Beispiel N26: Seit der Gründung 2013 wirbt das Institut damit, sich von der Konkurrenz abheben zu wollen – und lebt diesen Anspruch auch beim Design. Statt auf Signalfarben wie Rot oder Blau setzt N26 auf seiner Internetseite, in seinen Apps und in Werbe-Kampagnen auf verspielte Pastelltöne und Farb-Konstellationen wie Senf-Gelb und Blau-Türkis. „Farben, Logo und Schriftart hat das Design-Team aufwendig entwickelt, um die Werte der Bank zu reflektieren“, heißt es auf der Webseite. Dabei geht es der Neobank vor allem um Individualität.

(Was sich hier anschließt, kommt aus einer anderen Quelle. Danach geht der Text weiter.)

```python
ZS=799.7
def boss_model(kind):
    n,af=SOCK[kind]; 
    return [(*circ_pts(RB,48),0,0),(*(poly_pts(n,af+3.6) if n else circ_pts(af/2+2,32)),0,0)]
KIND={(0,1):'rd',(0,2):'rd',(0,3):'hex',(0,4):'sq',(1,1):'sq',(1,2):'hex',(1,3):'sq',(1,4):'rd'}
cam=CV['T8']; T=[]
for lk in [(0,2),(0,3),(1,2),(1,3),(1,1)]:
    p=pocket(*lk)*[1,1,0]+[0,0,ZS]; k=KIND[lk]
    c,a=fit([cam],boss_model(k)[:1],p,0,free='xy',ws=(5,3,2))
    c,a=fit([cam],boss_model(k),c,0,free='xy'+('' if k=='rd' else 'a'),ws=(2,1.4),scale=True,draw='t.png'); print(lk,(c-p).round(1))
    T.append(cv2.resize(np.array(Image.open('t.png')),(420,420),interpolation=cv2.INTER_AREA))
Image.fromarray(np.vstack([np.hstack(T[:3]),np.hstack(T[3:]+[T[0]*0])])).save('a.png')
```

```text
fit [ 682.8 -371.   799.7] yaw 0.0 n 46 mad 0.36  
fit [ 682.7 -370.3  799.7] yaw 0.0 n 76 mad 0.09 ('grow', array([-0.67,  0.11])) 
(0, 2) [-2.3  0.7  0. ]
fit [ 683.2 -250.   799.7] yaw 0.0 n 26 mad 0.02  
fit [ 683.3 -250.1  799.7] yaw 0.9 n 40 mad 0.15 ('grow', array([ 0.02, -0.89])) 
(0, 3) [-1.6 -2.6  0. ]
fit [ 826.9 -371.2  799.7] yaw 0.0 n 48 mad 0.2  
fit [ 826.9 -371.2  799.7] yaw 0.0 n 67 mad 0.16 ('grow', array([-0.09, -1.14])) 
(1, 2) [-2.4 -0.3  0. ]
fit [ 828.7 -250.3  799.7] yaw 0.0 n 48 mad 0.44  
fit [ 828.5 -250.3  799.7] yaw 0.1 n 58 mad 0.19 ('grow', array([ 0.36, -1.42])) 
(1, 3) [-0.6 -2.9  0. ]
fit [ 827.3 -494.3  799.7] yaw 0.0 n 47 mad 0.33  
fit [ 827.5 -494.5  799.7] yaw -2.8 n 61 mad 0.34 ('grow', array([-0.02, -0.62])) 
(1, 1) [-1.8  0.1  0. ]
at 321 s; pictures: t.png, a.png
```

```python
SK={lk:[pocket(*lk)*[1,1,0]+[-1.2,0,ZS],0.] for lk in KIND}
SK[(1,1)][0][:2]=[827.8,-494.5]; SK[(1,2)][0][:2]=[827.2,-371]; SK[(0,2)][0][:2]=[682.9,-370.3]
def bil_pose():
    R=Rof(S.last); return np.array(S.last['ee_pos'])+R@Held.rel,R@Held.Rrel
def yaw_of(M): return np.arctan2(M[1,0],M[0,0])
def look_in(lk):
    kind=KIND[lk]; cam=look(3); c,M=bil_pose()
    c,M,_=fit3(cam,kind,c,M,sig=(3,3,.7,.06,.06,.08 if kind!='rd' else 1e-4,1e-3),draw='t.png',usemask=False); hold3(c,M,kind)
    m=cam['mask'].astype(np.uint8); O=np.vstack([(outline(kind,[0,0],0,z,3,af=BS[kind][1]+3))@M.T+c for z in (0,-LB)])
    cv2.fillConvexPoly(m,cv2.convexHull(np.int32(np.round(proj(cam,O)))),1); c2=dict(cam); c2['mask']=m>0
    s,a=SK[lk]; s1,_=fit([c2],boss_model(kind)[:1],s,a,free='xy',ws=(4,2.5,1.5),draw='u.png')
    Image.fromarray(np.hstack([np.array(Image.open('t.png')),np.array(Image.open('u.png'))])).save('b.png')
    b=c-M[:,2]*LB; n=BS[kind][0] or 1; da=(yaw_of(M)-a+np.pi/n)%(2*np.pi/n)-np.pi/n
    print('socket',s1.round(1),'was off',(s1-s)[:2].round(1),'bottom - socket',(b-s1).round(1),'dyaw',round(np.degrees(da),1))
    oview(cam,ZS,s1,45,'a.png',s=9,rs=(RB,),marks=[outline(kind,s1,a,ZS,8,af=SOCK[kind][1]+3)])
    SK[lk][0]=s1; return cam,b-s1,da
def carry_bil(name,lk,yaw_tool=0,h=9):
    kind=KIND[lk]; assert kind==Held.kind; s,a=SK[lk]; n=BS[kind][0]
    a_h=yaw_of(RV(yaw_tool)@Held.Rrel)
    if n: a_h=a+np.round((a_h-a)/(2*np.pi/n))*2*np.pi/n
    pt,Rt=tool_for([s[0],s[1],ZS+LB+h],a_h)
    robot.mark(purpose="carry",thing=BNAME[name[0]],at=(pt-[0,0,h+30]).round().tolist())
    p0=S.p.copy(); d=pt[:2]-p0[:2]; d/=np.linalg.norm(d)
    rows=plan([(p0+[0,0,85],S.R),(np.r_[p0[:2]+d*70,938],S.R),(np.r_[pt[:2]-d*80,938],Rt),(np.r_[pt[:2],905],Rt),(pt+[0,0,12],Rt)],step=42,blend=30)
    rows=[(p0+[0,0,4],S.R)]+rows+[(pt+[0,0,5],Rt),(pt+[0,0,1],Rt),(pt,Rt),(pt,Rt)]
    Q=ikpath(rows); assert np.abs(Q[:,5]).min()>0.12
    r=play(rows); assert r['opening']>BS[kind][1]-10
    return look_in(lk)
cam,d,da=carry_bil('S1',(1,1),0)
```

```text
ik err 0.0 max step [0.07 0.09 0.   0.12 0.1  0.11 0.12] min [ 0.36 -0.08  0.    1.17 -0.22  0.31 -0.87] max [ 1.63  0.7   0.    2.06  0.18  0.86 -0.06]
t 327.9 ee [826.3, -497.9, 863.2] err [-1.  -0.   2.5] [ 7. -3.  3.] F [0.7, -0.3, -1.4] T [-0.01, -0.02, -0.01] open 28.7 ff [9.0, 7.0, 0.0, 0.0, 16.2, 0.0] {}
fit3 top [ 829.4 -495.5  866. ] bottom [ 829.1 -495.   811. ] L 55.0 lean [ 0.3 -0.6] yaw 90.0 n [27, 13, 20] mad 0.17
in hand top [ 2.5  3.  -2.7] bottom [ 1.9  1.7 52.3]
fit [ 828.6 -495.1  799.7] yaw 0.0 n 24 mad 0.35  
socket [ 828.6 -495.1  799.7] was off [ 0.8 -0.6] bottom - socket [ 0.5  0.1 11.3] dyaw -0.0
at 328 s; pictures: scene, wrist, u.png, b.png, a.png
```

„Für N26 ist es ein Einfaches, visuell neue Wege zu gehen“, erklärt Design-Experte Stenkhoff. Schließlich konnte die Bank vor gut zwei Jahren auf einer neuen, grünen Wiese starten – und hat nicht wie andere, langjährig am Markt bestehende Banken viele Jahre auf einen konservativen Auftritt gebaut, der zum Kern der Marke geworden ist. Für N26 ist das ein großer Vorteil: „Die Aufruhe in der Finanzbranche hat gezeigt, dass das gewollte Anderssein, die gefühlte Rebellion, gut funktioniert“, sagt Stenkhoff.

Mut zahlt sich aus

Die Quirin Privatbank, wie N26 in Berlin ansässig, hat 2016 einen Marken-Relaunch durchgeführt und dabei alle zentralen Elemente überarbeitet, wie den Claim, das Logo, die Schriftarten, die Farbwelten oder auch die nordische, kühle Bildsprache mit Gewässern oder Segelbooten. Ein Kraftakt, erinnert sich Karl Matthäus Schmidt. „Die größte Herausforderung ist sicher, alle Mitarbeiter mitzunehmen“, sagt der CEO und Gründer im Gespräch mit FinanzBusiness. „Es muss echte Identifikation entstehen, nur so kann ein solcher Relaunch erfolgreich sein.“

Dazu ist es nötig, das neue Design auf allen Kanälen zu spielen – von der Webseite bis zum Facebook-Account. Bankintern mussten die Mitarbeiter zum Beispiel alte Briefvorlagen löschen und neue Materialen für alle möglichst komplett und auf einfachem Wege zugänglich machen. „Alles in allem bedeutet das einen hohen zeitlichen und finanziellen Aufwand“, sagt Schmidt – betont aber, dass sich diese Mühe „doppelt und dreifach“ gelohnt habe. Sowohl Mitarbeiter als auch Kunden hätten die Veränderung positiv aufgenommen.

Wiedererkennungswert auf allen Kanälen

Auch Design-Experte Stenkhoff bestätigt: Ein umfänglicher Relaunch kann teuer und aufwendig sein – aber er lohnt sich. Vorausgesetzt, Banken sind sich bewusst, was der Kern ihrer Marke ist und schaffen es, diese Persönlichkeit im Design zu spiegeln. In der heutigen Welt vermarkten Unternehmen nicht nur Produkte, erklärt Stenkhoff. Sie verkaufen Marken – und dabei sei kaum etwas so wichtig, wie ein hoher Wiedererkennungswert auf allen Kanälen.